If anyone knows anything about what's back there, please tell me. My heart speeds up just to think of passing through those doors to discover a hidden lost world.

Wednesday, October 1, 2008

Googling NYC 2001

Offering a beautiful way to waste some quality time at work today, EV Grieve points us to Google's anniversary stunt, a virtual time-machine back to 2001 via their oldest search engine available. In this alternate universe, there is no Chocolates by the Bald Man, no Lower East Side towering condos and luxury hotels, no Pinkberry, no Gwathmey Astor Place--and no Jeremiah's Vanishing New York, for that matter.

It is staggering how much has changed in a mere 7 years.


photo: harrisj's flickr

A search for gentrification and "east village" yields the following description of the neighborhood from a realtor:

DRAWS: Lots of thrift and health-food stores. A 30-year resident, points to the cultural and artistic landmarks such as La MaMa, Performance Space 122, the Nuyorican CafĂ©, and CBGB that have managed to hold on despite gentrification: “It’s still a place where musicians and artists work,” he says.

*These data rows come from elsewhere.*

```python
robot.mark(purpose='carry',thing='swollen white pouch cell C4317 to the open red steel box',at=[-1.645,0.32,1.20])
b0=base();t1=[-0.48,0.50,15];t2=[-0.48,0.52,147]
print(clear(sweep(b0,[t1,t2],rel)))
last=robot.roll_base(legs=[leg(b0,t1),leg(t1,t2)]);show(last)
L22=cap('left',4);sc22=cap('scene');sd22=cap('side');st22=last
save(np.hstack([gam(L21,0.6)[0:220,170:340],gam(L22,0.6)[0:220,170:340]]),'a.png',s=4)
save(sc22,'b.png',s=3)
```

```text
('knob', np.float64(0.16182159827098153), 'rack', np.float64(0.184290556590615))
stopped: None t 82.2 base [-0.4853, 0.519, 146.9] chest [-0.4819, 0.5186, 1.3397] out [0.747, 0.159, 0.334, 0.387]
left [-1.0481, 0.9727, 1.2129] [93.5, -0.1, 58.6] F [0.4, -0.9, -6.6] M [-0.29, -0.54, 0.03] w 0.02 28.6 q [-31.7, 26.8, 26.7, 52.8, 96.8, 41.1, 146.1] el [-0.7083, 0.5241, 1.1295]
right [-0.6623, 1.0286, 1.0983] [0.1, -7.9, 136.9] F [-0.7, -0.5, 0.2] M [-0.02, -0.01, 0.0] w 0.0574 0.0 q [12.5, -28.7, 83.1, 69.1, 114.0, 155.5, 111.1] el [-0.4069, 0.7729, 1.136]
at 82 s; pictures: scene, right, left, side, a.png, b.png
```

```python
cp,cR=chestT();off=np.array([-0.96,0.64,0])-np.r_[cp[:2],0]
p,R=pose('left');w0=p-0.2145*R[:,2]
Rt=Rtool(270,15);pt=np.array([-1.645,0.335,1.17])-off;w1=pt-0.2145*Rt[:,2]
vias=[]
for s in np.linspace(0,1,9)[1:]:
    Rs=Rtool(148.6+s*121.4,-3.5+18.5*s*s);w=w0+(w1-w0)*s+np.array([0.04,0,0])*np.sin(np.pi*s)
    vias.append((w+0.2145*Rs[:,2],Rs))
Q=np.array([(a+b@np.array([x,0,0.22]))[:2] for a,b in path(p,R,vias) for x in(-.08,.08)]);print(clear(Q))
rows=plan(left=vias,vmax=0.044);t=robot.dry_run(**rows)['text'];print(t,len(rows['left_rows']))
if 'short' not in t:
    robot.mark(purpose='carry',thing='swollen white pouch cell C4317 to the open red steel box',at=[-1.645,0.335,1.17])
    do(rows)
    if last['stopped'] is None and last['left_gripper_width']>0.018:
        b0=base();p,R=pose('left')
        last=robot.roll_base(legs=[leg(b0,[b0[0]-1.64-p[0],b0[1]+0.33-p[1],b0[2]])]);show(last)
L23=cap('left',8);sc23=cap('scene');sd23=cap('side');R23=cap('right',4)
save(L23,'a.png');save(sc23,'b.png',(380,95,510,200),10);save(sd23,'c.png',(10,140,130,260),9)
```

DRAWBACKS: No subway east of First Avenue; scarce bank branches; no gyms; and no really outstanding Chinese restaurants. The supermarkets are decidedly C-list. Even the most enlightened yuppies are a bit scared of the housing projects on 4th and 6th Streets and the East River. And a painter, would like to see more diversity in age, style, and dress. “Everybody takes on a certain struggling-artist look,” she complains.

*Everyday Chatter

The real estate boom is over. Not only that, according to the Times, gentrification is slowing on the LES. Is that daylight I see, peeking through the clearing smoke? via [Curbed]

Still, the Bowery is so "on," it now has an off-off version. [EVG]

A few good suggestions for the (rather odd) Bowery Suggestion Box from BoweryBoogie.

Speaking of Bowery, there has been some debate about whether or not it's officially a street. So which is it, street or not a street?

photo: specmotor's flickr

Andy Schwartz reflects on the Lost Music Venues of Manhattan and notes a change in today's crowds: "sending/receiving text messages, snapping photos with cell-phone cameras, ordering more drinks, discussing jobs or relationships or vacations--anything, it seems, other than actually listening to the music." [PSF]

Enjoy hipster fashions you love to hate. [HuffPo]

Bloomberg on the mayoral extension of term limits: "I think it would be an absolute disgrace to go around the public will." Uh-huh. [Newsday]

Supporters of Bloomberg's power grab are "blind to a fundamental problem with Bloomberg’s tenure as mayor: The excessive accumulation of power in the hands of someone who is both the city’s chief executive and one of the nation’s wealthiest citizens." [Commonweal]

Kim's Mediapolis

A tipster writes in to say that Kim's Mediapolis uptown has closed its doors. The Columbia Spectator confirms that the movie and music store at 113th and Broadway closed on September 15:

"'Business has really slowed down with the advent of Netflix,' said Morningside Heights branch manager Kenny Mativey... An increase in rent has also hurt Kim’s, which leases property from Columbia."


photo: workinpana's flickr

I guess Kim's held no hard feelings against its landlord, because the Spectator also reports that they donated their entire movie rental collection to Columbia’s Butler Media Collection: "approximately 17,500 DVDs, 500 DVD boxed sets, and 10,000 VHS tapes." Said a librarian there, “The Kim’s collection will be an important addition, particularly in areas of U.S. and foreign feature film titles, anime, and television programming.”


photo: time out

A Ricky's will be moving in to the spot, starting with lots of Halloween costumes. Says one commenter at the Spectator, "how many ricky's does this town need? they're like starbucks now." Another just opened at 13th and 6th, former site of Cosi sandwiches--that makes either 18 or 19 for Manhattan.

As I reported here earlier, a new Kim's is opening in the East Village, on 1st Avenue between 7th and 8th Streets. The sign is up and the shelves just went in this past weekend.